Post by SierraStrider »

I've actually speculated about this a lot--probably too much. I've always come at it from sort of the other direction, envisioning a naturalistic origin story for the races of Middle Earth.

First, we have the mortal men, doomed to die. Homo sapiens mortalus is a bit grim, so perhaps Homo sapiens procerus, the tall man.

Evidently the most closely related species to man appears to be their gracile cousins, Homo sapiens aetheriensis. Indeed, as the two species names imply, they're not truly distinct species but rather sub-species of Homo sapiens, since they can produce viable offspring (Elrond Halfelven sired Arwen, proving that he was not a sterile hybrid). There is a huge amount of species dimorphism here, not so much in physical appearance, but in longevity and psychology. I've always thought the closest naturalistic explanation for elves would be something like humanoid cetaceans, with their longevity, complex songs and apparent lack of need for sleep.

It is difficult to say whether hobbits would be a third subspecies of Homo sapiens or a distinct species of their own; while the lore of Middle Earth says that halflings are relatively close kin to men, there seems to be little to no interbreeding. An appropriate scientific name would be homo dimidius, the Half-Man. If they are indeed a subspecies, it might be the half-wise man, Homo sapiens semis, which plays satisfyingly into semi-wise, or in Tolkien's Old English wordplay, Samwise.

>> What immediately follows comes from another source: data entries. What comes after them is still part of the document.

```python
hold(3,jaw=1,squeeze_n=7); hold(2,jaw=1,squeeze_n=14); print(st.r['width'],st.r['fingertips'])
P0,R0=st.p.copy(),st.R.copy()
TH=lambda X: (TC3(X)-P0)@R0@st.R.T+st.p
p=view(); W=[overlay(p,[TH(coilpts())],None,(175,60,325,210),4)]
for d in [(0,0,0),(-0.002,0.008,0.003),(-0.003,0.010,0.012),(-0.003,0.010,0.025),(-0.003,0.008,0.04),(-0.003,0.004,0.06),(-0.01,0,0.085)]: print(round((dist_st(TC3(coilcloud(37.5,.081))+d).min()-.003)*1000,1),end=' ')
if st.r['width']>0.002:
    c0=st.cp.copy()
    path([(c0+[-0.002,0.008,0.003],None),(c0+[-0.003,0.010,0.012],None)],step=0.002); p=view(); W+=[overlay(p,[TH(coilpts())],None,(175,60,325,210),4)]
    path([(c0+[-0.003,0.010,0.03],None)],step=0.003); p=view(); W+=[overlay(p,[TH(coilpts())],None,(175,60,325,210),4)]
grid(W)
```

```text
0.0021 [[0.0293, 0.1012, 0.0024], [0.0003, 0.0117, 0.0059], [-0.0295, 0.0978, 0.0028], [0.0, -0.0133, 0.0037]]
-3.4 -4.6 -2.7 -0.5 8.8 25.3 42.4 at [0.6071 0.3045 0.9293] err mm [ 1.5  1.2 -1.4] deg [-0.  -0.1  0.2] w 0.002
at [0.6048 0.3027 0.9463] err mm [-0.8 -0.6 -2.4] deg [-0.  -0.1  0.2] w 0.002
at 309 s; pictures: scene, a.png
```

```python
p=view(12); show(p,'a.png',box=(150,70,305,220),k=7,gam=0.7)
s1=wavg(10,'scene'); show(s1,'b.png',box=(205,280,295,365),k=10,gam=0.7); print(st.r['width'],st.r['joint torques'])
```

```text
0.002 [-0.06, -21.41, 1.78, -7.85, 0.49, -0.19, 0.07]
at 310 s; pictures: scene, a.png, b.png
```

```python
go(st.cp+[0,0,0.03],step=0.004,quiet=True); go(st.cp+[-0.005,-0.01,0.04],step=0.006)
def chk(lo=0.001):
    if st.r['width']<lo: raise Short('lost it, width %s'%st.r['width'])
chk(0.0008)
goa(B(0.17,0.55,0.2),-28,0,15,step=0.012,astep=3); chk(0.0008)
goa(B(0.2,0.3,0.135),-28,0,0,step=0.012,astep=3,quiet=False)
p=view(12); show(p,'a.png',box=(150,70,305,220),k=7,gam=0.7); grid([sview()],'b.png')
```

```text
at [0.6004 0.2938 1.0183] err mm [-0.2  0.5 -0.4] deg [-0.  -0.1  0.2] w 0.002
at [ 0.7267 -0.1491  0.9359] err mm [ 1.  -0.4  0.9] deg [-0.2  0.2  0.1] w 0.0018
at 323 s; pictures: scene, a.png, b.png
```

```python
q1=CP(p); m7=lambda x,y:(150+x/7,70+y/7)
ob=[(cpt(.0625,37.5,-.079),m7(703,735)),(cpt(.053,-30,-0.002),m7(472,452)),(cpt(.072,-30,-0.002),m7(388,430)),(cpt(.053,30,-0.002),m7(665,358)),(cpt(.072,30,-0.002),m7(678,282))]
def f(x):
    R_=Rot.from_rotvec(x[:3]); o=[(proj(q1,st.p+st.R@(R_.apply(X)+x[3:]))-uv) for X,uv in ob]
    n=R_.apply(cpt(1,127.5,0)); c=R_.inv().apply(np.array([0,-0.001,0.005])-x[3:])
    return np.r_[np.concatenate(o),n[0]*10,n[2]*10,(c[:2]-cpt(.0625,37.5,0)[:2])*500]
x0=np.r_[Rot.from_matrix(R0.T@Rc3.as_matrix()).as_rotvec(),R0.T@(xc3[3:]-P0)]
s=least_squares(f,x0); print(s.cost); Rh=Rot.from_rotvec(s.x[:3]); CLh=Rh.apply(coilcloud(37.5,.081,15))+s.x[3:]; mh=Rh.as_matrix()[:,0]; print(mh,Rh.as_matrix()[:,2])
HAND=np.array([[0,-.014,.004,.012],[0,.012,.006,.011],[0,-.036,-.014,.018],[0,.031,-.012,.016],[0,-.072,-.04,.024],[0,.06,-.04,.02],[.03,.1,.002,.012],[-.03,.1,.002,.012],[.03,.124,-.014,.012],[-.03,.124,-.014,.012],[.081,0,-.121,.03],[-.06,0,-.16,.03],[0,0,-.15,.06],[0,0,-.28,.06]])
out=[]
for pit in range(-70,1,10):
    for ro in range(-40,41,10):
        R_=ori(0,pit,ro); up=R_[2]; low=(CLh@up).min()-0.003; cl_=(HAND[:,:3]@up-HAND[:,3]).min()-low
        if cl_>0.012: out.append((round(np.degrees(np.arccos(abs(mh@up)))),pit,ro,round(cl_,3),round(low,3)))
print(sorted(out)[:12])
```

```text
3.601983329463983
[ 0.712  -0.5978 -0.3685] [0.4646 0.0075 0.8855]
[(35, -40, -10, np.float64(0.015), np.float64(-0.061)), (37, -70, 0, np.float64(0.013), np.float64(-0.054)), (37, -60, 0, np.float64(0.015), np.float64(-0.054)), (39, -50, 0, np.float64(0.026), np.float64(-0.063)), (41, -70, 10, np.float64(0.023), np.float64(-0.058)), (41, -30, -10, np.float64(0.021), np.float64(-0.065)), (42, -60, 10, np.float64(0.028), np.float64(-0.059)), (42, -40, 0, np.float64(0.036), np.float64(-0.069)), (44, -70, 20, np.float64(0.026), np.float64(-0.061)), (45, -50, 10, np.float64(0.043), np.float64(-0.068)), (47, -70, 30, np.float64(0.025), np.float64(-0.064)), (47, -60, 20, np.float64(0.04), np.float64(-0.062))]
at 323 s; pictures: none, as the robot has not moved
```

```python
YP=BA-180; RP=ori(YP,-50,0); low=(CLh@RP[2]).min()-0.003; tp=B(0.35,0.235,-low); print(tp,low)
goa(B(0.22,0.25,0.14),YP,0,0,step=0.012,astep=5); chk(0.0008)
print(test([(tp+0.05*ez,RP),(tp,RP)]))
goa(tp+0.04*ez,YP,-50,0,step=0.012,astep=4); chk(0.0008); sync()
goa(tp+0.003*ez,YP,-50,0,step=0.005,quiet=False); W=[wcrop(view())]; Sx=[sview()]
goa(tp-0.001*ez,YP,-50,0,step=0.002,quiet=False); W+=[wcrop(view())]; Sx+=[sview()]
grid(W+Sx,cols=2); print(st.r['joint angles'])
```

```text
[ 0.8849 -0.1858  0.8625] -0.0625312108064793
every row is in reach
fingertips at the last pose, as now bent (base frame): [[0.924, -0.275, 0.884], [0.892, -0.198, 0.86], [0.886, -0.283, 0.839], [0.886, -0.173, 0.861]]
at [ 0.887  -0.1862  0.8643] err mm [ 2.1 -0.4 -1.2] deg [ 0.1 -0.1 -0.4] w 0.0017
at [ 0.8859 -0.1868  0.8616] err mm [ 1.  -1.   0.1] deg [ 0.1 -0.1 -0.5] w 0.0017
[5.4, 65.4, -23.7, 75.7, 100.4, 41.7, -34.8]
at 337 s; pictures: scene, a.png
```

In nature, we often witness speciation into "gracile" and "robust" varieties, and the Men of Middle Earth are no different. The robust and bearded Homo troglodytes, Cave Man, is evidently a distinct species from Homo sapiens. They live largely underground and consequently have very compact frames and impressive strength. Their reproductive habits are a pure mystery. Though I can't imagine it's what Tolkien intended, I've often thought that it would be interesting if Dwarves' commonly alluded to lack of sexual dimorphism went so far that Dwarvish lacked gendered pronouns, and that even dwarves who refer to themselves as male in the Westron tongue might be anatomically female. If an indeterminate number of Thorin's company weren't actually male in the human sense, I think it would make for a much more interesting feminist angle on The Hobbit than the Tauriel romance did.

Moving on from that digression, we now leave the hominid races and look at the hominins in the story.

Lupites lupites, the true goblin, is a mostly subterranean species. I like to envision them as eusocial like ants or naked mole rats, with male and/or sterile female "workers" making up the majority of a goblin host and a hidden reproductive caste of queens hidden from view.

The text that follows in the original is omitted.